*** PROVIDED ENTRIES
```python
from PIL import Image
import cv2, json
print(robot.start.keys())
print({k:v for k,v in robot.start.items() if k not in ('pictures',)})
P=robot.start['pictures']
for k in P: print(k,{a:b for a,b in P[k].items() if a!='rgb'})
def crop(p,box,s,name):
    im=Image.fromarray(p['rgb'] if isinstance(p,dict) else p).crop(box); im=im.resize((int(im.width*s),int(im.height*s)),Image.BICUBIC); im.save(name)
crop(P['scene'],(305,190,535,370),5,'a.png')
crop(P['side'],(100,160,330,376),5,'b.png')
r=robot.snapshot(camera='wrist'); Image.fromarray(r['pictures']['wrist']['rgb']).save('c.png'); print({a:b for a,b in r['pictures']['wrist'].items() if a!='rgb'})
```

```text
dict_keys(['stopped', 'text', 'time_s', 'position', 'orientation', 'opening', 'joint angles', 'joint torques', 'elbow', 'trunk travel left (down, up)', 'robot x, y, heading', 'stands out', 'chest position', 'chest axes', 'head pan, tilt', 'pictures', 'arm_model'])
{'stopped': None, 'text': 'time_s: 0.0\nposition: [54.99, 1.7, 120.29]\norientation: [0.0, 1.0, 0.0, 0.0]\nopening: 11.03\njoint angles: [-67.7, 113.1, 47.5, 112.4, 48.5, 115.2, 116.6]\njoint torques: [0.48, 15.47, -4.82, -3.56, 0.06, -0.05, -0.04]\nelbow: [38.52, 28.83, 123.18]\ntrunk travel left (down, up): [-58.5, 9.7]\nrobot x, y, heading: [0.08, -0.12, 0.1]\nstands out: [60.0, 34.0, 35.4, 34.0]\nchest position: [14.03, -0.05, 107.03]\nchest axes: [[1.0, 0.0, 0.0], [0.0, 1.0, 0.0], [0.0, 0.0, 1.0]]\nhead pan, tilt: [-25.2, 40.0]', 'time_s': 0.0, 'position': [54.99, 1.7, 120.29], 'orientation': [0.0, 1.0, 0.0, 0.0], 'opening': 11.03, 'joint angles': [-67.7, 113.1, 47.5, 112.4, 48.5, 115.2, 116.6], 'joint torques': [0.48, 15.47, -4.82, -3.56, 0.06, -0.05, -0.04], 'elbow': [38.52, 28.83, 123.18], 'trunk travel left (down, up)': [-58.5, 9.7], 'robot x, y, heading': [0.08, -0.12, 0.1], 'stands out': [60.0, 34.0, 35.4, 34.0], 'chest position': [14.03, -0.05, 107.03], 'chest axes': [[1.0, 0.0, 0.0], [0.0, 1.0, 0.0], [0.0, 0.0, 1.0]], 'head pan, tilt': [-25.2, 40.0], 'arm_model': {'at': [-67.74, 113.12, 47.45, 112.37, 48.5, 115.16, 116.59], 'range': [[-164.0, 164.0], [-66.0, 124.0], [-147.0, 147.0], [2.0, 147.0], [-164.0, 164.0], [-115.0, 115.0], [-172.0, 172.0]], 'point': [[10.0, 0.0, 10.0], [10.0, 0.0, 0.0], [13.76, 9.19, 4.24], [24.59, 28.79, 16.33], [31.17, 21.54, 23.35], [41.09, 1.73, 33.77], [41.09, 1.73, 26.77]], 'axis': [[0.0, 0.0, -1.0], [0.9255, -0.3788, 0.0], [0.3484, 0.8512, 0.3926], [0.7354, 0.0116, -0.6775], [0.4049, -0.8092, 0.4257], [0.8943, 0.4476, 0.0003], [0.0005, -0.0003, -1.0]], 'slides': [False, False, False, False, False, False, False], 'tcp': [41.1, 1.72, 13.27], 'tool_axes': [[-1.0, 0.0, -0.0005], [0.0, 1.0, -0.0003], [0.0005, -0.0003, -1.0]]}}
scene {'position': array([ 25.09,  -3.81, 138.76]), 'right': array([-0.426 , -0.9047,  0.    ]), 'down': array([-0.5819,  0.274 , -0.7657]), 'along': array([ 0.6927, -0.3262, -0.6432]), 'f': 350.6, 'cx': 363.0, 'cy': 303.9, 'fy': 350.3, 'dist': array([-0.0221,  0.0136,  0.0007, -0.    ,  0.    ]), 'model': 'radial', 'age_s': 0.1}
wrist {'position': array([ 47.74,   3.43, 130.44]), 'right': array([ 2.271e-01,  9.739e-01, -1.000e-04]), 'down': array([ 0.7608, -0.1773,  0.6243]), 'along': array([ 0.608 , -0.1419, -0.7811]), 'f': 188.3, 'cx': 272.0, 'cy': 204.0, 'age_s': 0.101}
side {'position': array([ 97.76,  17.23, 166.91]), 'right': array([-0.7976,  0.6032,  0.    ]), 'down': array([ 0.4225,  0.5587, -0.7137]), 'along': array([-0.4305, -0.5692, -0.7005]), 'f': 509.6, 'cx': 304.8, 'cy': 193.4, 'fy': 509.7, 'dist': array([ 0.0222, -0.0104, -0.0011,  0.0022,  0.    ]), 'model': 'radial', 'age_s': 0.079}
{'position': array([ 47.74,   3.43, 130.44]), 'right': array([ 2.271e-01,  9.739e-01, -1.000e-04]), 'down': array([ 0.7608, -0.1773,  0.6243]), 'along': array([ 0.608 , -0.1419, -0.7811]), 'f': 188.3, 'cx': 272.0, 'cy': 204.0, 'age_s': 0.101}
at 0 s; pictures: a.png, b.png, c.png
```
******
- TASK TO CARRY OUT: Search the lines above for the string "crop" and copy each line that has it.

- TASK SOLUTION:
def crop(p,box,s,name):
    im=Image.fromarray(p['rgb'] if isinstance(p,dict) else p).crop(box); im=im.resize((int(im.width*s),int(im.height*s)),Image.BICUBIC); im.save(name)
crop(P['scene'],(305,190,535,370),5,'a.png')
crop(P['side'],(100,160,330,376),5,'b.png')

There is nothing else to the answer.